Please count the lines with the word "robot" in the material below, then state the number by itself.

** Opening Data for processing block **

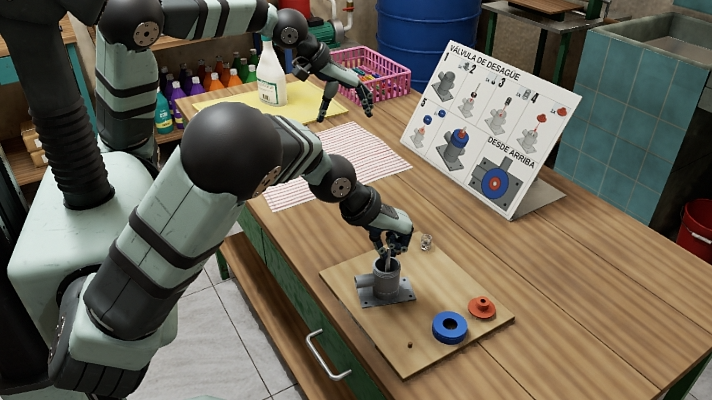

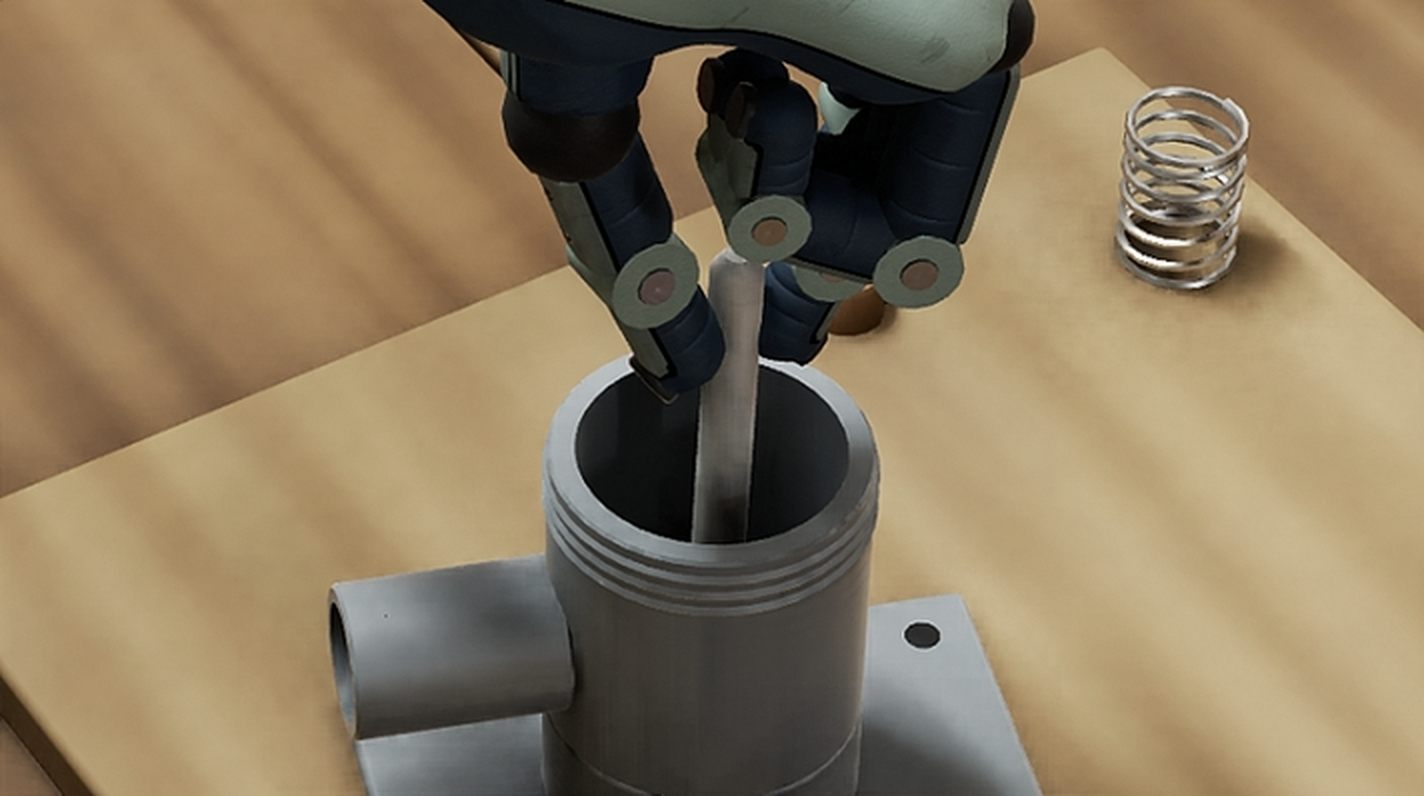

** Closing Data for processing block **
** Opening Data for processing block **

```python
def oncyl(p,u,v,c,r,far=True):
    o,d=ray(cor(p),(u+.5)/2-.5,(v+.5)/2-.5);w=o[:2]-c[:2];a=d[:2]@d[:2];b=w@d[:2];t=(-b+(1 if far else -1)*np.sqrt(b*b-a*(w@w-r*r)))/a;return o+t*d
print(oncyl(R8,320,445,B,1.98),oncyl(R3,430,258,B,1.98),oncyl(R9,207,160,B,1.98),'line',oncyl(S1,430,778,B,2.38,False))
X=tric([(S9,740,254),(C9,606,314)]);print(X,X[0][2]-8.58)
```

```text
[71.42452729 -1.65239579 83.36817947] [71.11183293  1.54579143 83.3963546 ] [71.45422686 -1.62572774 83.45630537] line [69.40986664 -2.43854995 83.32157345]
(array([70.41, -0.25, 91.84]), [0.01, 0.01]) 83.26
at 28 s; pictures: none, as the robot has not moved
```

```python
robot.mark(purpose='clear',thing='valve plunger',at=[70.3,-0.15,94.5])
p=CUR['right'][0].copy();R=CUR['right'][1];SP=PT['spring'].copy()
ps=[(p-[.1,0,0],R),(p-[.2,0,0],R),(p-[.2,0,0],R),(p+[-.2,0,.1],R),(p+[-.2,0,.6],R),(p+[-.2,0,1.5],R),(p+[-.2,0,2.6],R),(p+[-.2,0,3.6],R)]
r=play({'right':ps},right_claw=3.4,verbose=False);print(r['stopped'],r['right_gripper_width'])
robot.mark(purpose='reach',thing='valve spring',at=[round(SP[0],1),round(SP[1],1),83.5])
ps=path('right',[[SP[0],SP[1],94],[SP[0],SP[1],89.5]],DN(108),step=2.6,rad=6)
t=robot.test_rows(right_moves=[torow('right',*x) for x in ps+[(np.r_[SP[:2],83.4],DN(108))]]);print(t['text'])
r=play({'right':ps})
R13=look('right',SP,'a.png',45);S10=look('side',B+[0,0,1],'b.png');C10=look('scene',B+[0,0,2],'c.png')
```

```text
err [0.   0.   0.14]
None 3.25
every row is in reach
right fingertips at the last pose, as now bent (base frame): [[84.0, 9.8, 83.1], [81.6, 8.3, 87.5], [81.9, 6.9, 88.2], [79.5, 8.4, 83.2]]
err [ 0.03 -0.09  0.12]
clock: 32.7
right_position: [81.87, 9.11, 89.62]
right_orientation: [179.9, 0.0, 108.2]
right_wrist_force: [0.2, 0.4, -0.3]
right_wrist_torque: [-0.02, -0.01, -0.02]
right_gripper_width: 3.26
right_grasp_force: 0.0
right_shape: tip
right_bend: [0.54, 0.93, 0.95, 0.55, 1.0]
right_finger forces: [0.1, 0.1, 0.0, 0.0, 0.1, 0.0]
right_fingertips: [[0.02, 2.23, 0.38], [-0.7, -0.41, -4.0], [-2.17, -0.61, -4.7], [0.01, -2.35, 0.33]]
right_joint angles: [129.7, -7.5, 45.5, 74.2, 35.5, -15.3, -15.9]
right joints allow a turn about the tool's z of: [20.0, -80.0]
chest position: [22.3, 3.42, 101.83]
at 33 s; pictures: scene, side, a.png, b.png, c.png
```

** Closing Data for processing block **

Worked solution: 4